A zoo as a gift
Zoo, Poznań, 1927-1936, photo: Polona National Library
A zoological garden only a few years younger is located in Poznań. Interestingly, it may not have been established if not for… bowling. According to Łukaszewicz, the place started off as 'a modest preserve, founded by a merry company on the day of their chairman’s name day'. The chairman in question managed a bowlers’ club, and the merry company was comprised of bowling enthusiasts. They decided to create a menagerie in a restaurant garden by the train station, purchasing the animals they encountered on the way:
his friends gifted him a range of different animals, partly wild, partly domestic, that is pigs, goats, a boar, a cat, a duck, a goose, a rooster, a rabbit, a squirrel, a peacock, as well as a bear and a monkey bought at a Romani camp. Very pleased, the jubilarian put all those specimen in small enclosures of the train station restaurant and attempted to expand this small menagerie by introducing a variety of winged and pawed creatures. The joke became the foundation for what would later become the Poznań zoological garden.
- reported Kronika Stołecznego Miasta Poznania (Capital City of Poznań Chronicle) in 1946.
The menagerie assembled in 1871 started to grow, soon becoming a ticketed local attraction. In 1875 it was registered under the name of the Poznań Zoological Garden. The place became so renowned that at one point it even hosted Edward and Johann Strauss, both of whom happened to give a concert on the zoo’s grounds. In the late 19th century, the former managed to attract 5 thousand viewers to his performance, on which occasion the zoo was lit up with a cannonade of fireworks. Back then, probably no one took into consideration how such a form of entertainment may influence the psychological state of the animals. But the history of the Poznań zoological garden – similarly to the Wrocław one – also includes shocking events related to people. The menageries on today’s lands of Poland also comprised so-called ‘ethnographic exhibitions’, which was a euphemism used to refer to the heinous practice of putting so-called ‘savages’ on display. For the owners of the zoos, the status of incomers from other continents (including the Congolese, the Laplanders, the Bedouins) was that of exhibitions. A critical artistic response to the history of European racism and colonialism was made by a South African dramatist, director and curator Brett Bailey, whose work ‘Exhibit B’ was shown as a part of the Wrocław theatrical festival Dialog in 2013.

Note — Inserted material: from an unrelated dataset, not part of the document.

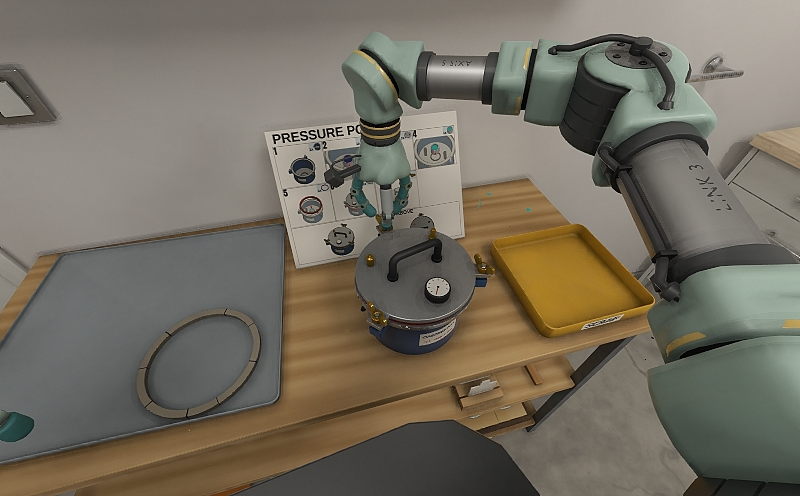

The Poznań zoo survived both world wars with only a slightly better outcome than the Wrocław one in terms of the number of specimen. Besides, there were two post-war transfers between the two menageries – animals from ruined Wrocław ended up in Poznań, and remained there until 1948, when they returned to their rebuilt refuge. The 100th anniversary of the establishment of the Poznań zoo was celebrated by the founding of the New Zoo – the second, larger part of the establishment taking up the area of the Biała Góra (White Mountain) district.